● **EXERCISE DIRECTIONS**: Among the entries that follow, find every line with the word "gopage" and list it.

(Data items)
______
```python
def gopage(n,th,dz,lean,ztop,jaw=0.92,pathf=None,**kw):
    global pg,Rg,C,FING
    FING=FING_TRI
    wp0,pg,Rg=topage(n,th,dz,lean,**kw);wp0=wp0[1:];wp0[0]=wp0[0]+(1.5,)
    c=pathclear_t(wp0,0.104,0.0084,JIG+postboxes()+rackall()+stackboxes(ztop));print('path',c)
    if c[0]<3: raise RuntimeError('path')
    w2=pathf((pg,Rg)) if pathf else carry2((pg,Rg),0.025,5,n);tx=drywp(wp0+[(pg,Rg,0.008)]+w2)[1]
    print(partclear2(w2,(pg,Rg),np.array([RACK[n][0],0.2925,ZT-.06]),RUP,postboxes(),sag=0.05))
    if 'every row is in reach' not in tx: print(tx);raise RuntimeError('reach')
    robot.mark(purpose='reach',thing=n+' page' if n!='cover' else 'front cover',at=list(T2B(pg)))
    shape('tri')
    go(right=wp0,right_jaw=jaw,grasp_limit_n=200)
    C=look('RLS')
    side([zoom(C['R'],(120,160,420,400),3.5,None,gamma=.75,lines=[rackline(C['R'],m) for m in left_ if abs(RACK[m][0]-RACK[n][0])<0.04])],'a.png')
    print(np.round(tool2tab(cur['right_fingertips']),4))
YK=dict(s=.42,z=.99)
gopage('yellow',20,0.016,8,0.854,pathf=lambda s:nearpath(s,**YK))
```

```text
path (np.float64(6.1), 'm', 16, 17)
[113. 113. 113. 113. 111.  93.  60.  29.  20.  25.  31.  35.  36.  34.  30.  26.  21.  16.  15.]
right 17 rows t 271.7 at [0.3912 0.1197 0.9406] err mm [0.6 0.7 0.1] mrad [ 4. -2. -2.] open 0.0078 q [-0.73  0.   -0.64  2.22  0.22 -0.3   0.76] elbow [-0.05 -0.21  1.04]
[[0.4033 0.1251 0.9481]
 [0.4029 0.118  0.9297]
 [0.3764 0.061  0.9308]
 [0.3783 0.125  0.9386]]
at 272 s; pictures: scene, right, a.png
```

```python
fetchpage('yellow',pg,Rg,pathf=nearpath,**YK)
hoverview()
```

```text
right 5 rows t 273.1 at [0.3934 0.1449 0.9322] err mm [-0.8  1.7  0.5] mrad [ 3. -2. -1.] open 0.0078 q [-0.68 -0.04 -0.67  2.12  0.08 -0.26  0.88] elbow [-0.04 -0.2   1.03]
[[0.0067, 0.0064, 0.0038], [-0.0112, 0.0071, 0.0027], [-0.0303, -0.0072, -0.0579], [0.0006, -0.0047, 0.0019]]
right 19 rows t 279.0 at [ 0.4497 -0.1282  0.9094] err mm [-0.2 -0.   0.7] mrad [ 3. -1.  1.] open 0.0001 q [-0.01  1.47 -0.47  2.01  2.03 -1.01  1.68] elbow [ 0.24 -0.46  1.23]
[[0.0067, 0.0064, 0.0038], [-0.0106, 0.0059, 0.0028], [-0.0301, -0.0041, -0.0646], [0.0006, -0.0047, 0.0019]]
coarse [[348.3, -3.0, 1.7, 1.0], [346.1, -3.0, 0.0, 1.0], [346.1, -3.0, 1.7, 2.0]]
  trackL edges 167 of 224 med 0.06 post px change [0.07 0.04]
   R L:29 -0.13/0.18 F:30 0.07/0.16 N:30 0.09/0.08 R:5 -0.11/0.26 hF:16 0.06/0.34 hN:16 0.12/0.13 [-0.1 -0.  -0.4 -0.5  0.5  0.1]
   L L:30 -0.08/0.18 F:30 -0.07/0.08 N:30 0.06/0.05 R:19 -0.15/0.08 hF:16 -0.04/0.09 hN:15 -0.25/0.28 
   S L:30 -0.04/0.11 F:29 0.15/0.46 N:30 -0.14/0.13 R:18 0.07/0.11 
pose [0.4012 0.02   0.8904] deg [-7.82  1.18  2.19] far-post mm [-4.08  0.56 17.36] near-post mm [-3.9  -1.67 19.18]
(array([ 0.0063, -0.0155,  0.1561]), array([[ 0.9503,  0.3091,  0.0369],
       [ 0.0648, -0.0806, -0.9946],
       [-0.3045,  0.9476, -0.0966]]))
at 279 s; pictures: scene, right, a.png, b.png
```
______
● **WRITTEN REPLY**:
def gopage(n,th,dz,lean,ztop,jaw=0.92,pathf=None,**kw):
gopage('yellow',20,0.016,8,0.854,pathf=lambda s:nearpath(s,**YK))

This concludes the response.